- Dinner: A Love Story - http://www.dinneralovestory.com -

The Quinoa Solution

We usually do our food shopping once a week, on Sunday afternoons, bolting to Trader Joe’s [1] as soon as the final whistle on the final soccer event of the weekend finally blows. It’s our secular pilgrimage. We genuflect at the altar of dried fruits and granola bars, we load up the cart, we drive home, the kids go upstairs to animate some plastic stuff, and Jenny and I begin the never-gets-less-brutal process of unpacking the groceries… at which point, we realize, as we put the fresh crop of vegetables into the refrigerator, that we haven’t made use of half of what we bought last week. There’s a sad fennel bulb, once crisp and fresh, now yellowish and funky. (A pity, too: I had big plans for that. Look for a roasted fennel recipe one of these days.) There’s a quart of now-slimy mushrooms, and an exhausted hunk of red cabbage. There’s an ominous cluster of tupperware containers, each holding part of an onion, lemon, or red pepper, all of uncertain vintage, all well past their prime. And way in the back, by the sour cream, there’s always a tub of grape tomatoes, now a week old and only 1/3 eaten, and we really want to make use of them, but they’re just this side of too-far-gone to put on our salad.

We’re not proud to admit this, but we often end up throwing too much of this stuff away. It’s a lot of food, and a lot of money, to go to waste.

Last weekend, though, we may have solved the grape tomato problem. Since they were already starting to turn, we embraced the shrivel. We doubled down on the decay. We slow-roasted them, until they were all wrinkly and intense and sweet, and then we tossed them into a quinoa [2] salad. Roasted tomatoes are so easy, very hard to mess up, and versatile as they wanna be: you can put these over pasta with olive oil and cheese, on bruschetta [3] with garlic and basil, on top of fish or chicken. Or, as we ended up doing, you can use them to add a whole new hearty dimension to a salad. Tomato problem: solved. I don’t know why it took us so long.* — Andy

* Very important note: I highly recommend listening to this [4] while you cook. And maybe follow it up with this [5]. Or this [6]. Or just buy the whole album [7]. It’s in heavy DALS rotation.


Quinoa Salad with Roasted Tomatoes and Feta

Preheat oven to 300°F. Place however many grape or cherry tomatoes you have (hopefully at least a good handful) on a foil- or parchment-lined baking sheet, and drizzle with olive oil and a little honey. Sprinkle with salt and pepper. (I added several sprigs of thyme at this point as well, breaking them up and tossing with the tomatoes, but that’s up to you.) Roast for about 1 to 1 1/2 hours. While tomatoes roast, cook 1 cup of quinoa according to package instructions and let cool in a bowl.
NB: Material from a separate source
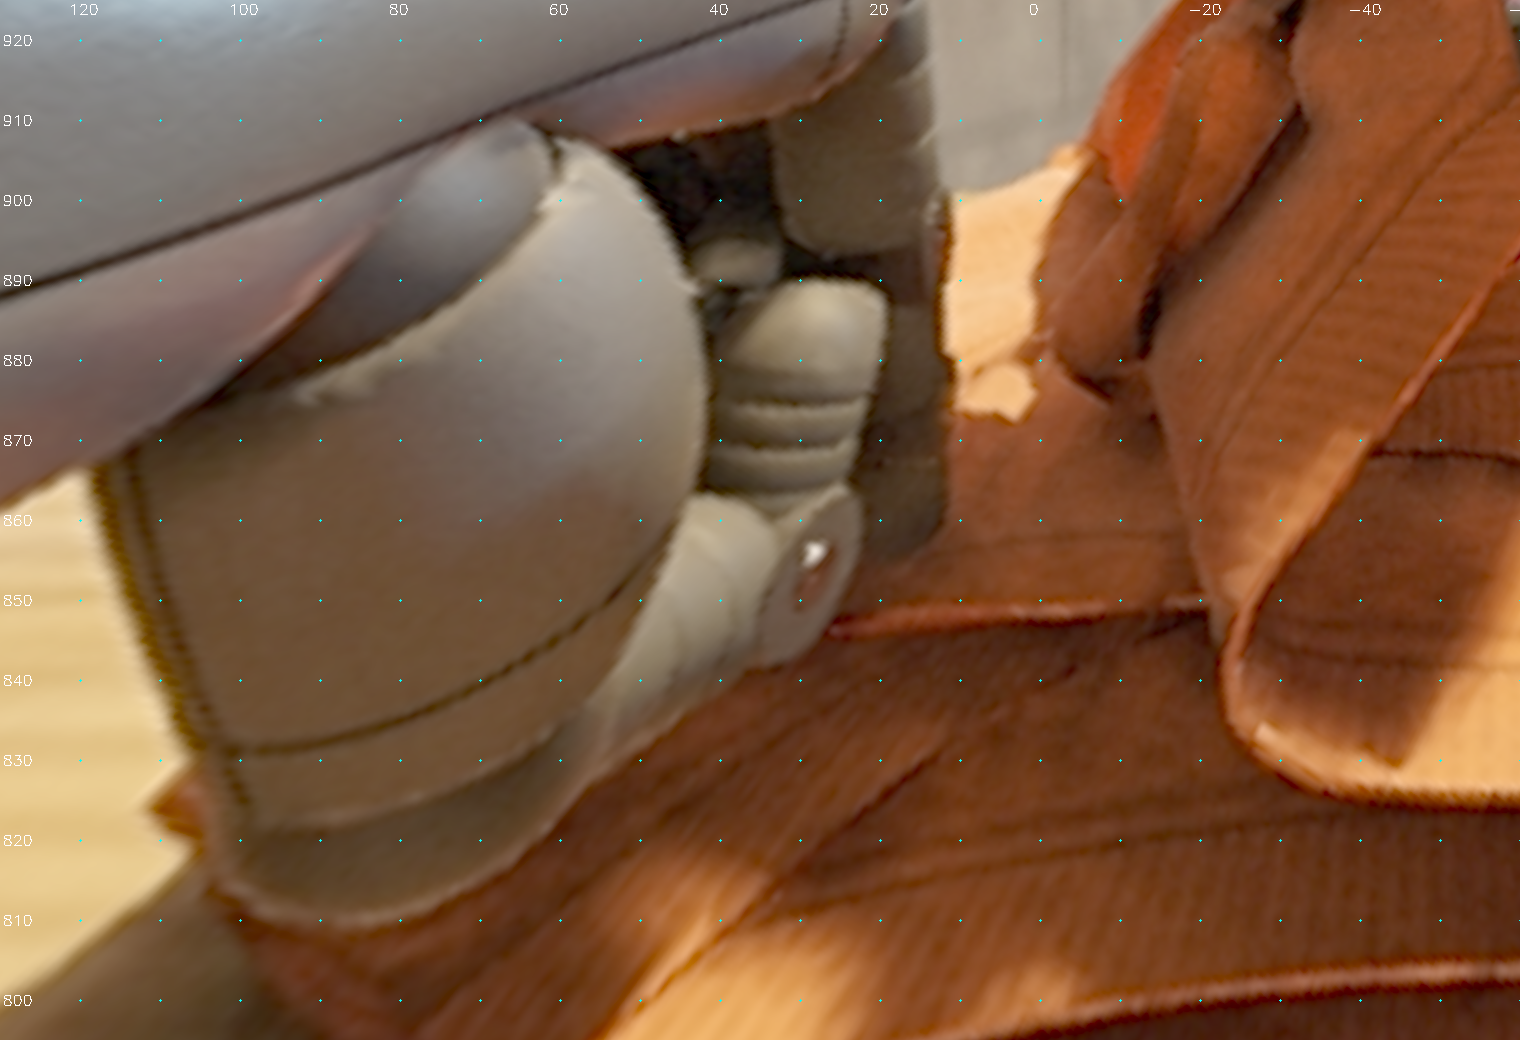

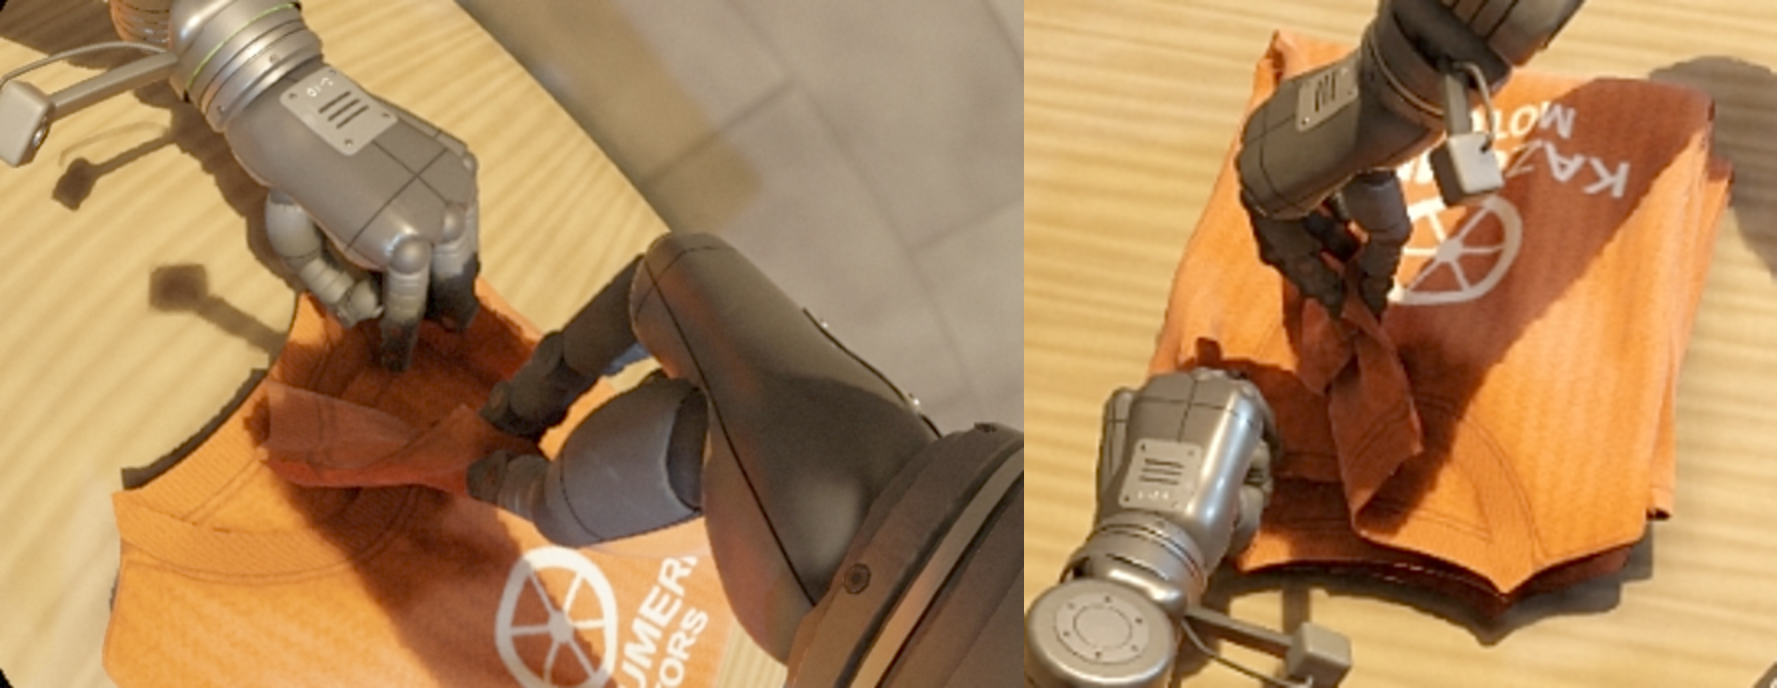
When tomatoes are done, stir into quinoa, add crumbled feta cheese, some olive oil, salt, pepper, and a healthy squeeze of fresh lemon juice. Top with fresh, chopped parsley.

Serve with lamb chops [8], roast chicken [9], or homemade chicken fingers [10].

PS: This is now Jenny writing. We frequenly use quinoa to stretch leftover vegetables which makes it seem like we never have the same quinoa salad twice. But THIS one was something else. It was so good we’ve been making a point to recreate it over and over. I eat it for lunch the next day, too.